The Animals Choose Kings

as told by Eric Van Horn

originally translated by Robert Chalmers, B.A., of Oriel College, Oxford University

originally edited by Professor Edward Byles Cowell, Cambridge University


The Buddhist texts are not shy about telling graphic stores. In this one, a misbehaving monk exposes himself defiantly to the Buddha. This just shows that life is life, even for a Buddha.


A pleasing note.” This story was told by the Master while at Jetavana, about a monk who had many possessions. The incident is the same as in the Devadhamma Jātaka (Jātaka 6).

“Is this report true, Brother,” the Master said, “that you have many possessions?”

“Yes, sir.”

“Why do you have so many possessions?”

Without listening further, the monk tore off his clothes and stood stark naked before the Master, crying, “I’ll go about like this!”

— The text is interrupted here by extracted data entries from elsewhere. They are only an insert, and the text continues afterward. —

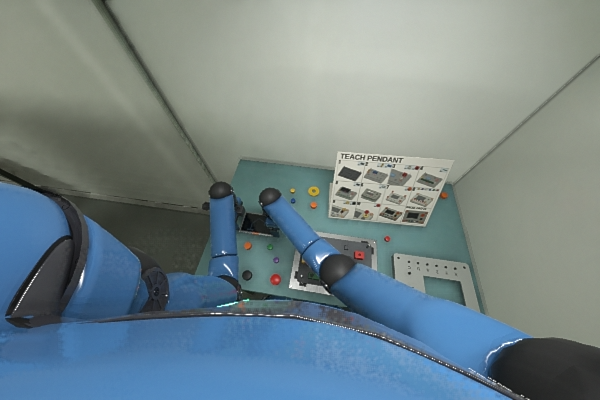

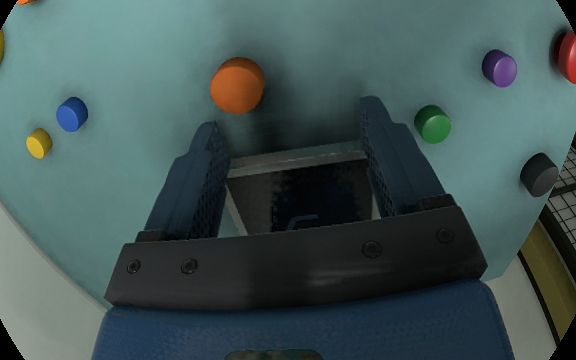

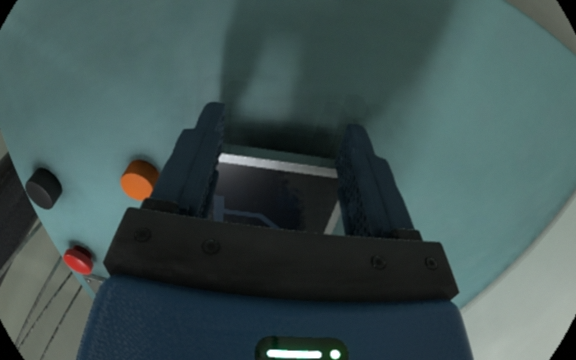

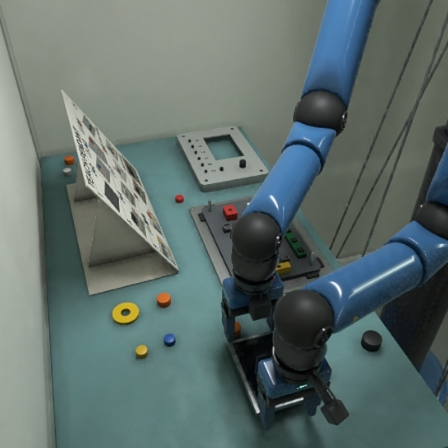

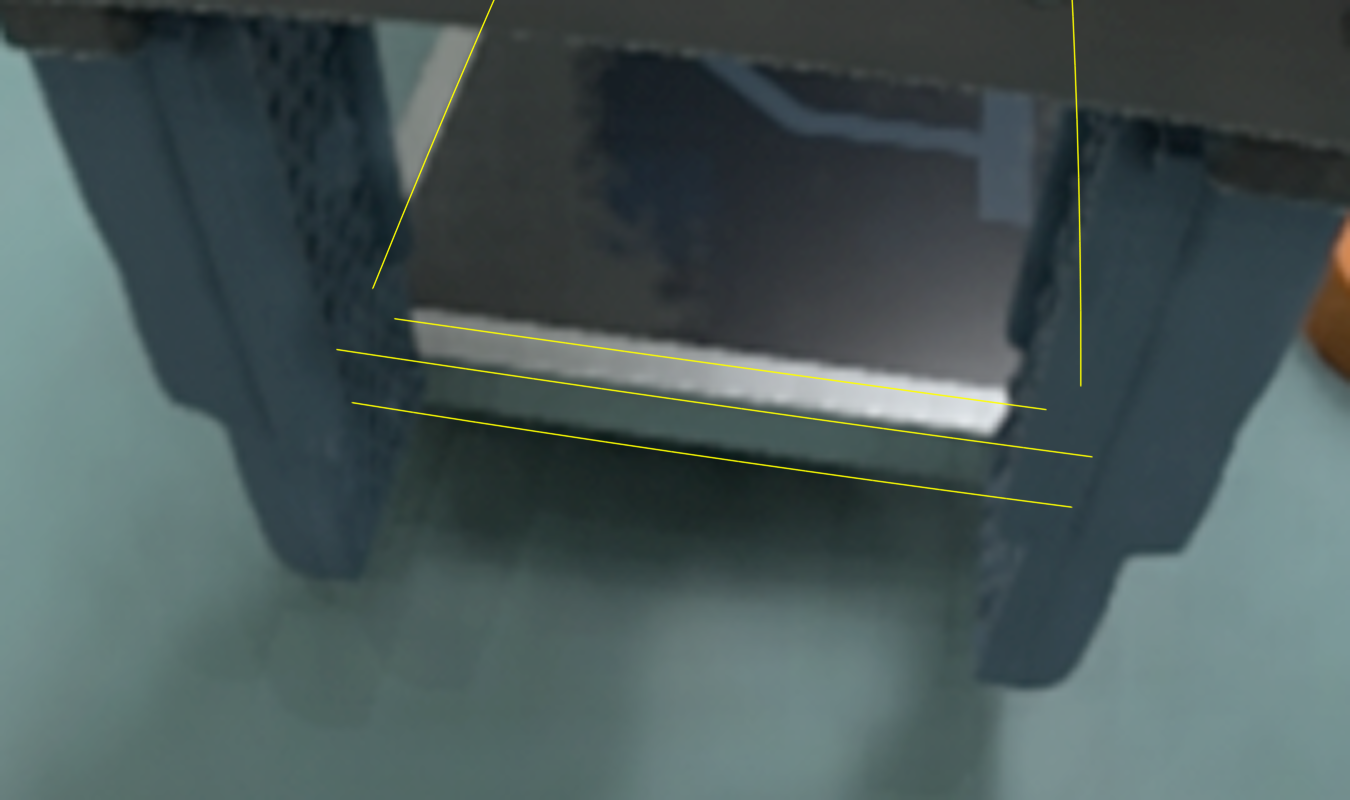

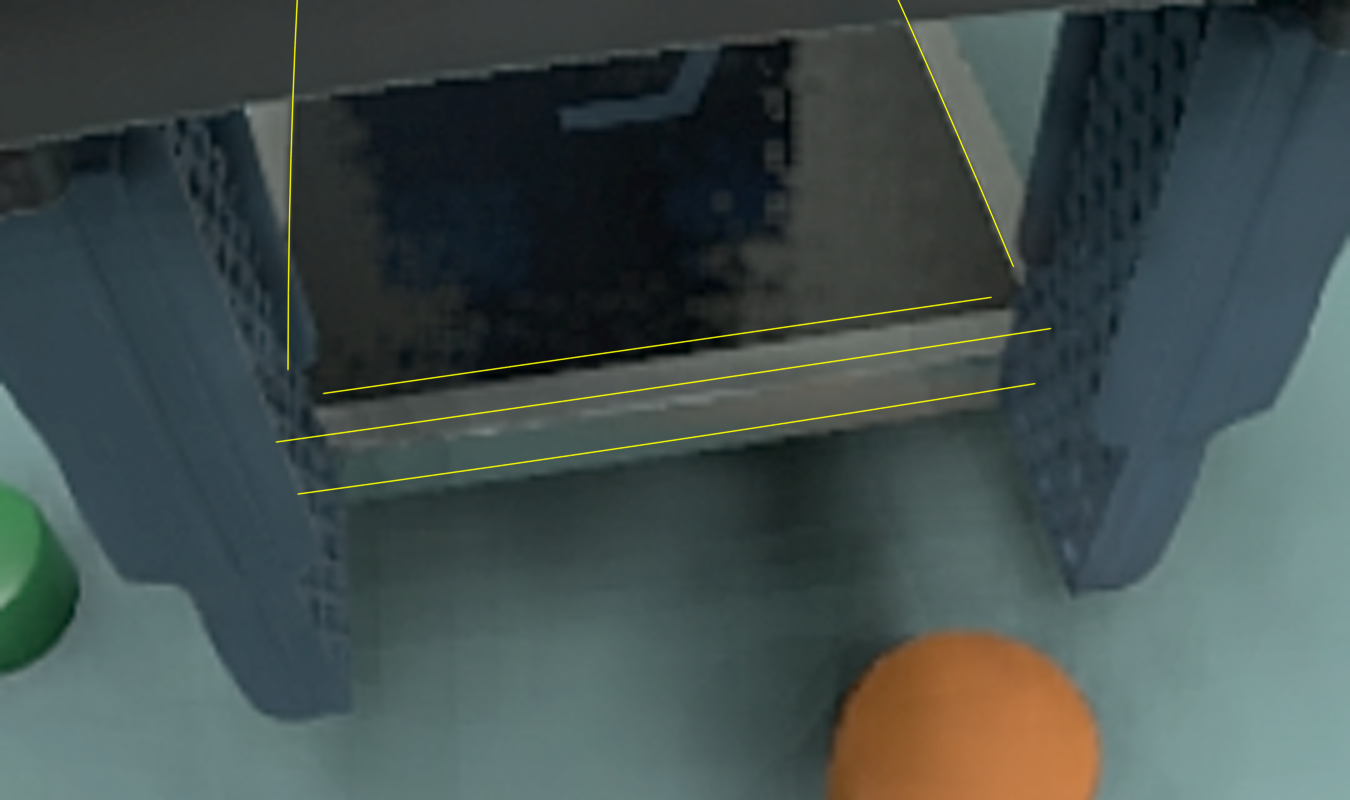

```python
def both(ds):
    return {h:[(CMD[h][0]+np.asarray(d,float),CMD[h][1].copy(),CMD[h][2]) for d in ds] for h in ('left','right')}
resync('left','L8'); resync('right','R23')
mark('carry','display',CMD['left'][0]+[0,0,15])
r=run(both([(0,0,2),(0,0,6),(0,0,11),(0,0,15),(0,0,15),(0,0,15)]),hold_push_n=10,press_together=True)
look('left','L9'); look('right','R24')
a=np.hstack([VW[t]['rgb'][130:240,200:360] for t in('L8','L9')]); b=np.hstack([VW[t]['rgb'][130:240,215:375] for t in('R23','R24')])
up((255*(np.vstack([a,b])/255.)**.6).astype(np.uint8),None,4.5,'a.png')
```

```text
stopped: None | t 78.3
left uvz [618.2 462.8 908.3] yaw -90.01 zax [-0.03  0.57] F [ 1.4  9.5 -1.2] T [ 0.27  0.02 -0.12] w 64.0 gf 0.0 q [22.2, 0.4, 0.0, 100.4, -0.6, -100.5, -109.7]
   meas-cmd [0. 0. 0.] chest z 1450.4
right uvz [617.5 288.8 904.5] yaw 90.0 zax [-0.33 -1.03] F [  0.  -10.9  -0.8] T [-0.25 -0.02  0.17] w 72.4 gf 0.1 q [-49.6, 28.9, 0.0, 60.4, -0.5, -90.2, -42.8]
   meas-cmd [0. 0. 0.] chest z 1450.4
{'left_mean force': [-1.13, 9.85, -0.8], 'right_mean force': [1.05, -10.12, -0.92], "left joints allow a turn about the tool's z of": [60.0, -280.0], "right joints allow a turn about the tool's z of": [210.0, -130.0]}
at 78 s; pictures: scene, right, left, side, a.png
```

“My goodness!” everyone exclaimed. The man ran away and went back to his life as a layperson. Gathering together in the Dharma Hall, the monks talked of his impropriety in behaving that way in front of the Master. Just then the Master came in and asked what they were talking about. “Sir,” they answered, “we were discussing the impropriety of that monk, and saying that in your presence and right before all the four classes of your followers (monks, nuns, laymen, and laywomen) he lost all sense of shame and stood there stark naked as a mischievous child. Then seeing that he was repudiated by everyone, he lost the faith and lapsed back into a low life.”

The Master said, “Monks, this is not the only loss his shamelessness has caused him. In bygone days he lost a jewel of a wife just as he now has lost the jewel of the faith.” And so saying, he told this story of the past.


Once upon a time, in the first cycle of the world’s history, the four-legged animals chose the lion as their king, the fish chose the monster fish, and the birds chose the golden mallard.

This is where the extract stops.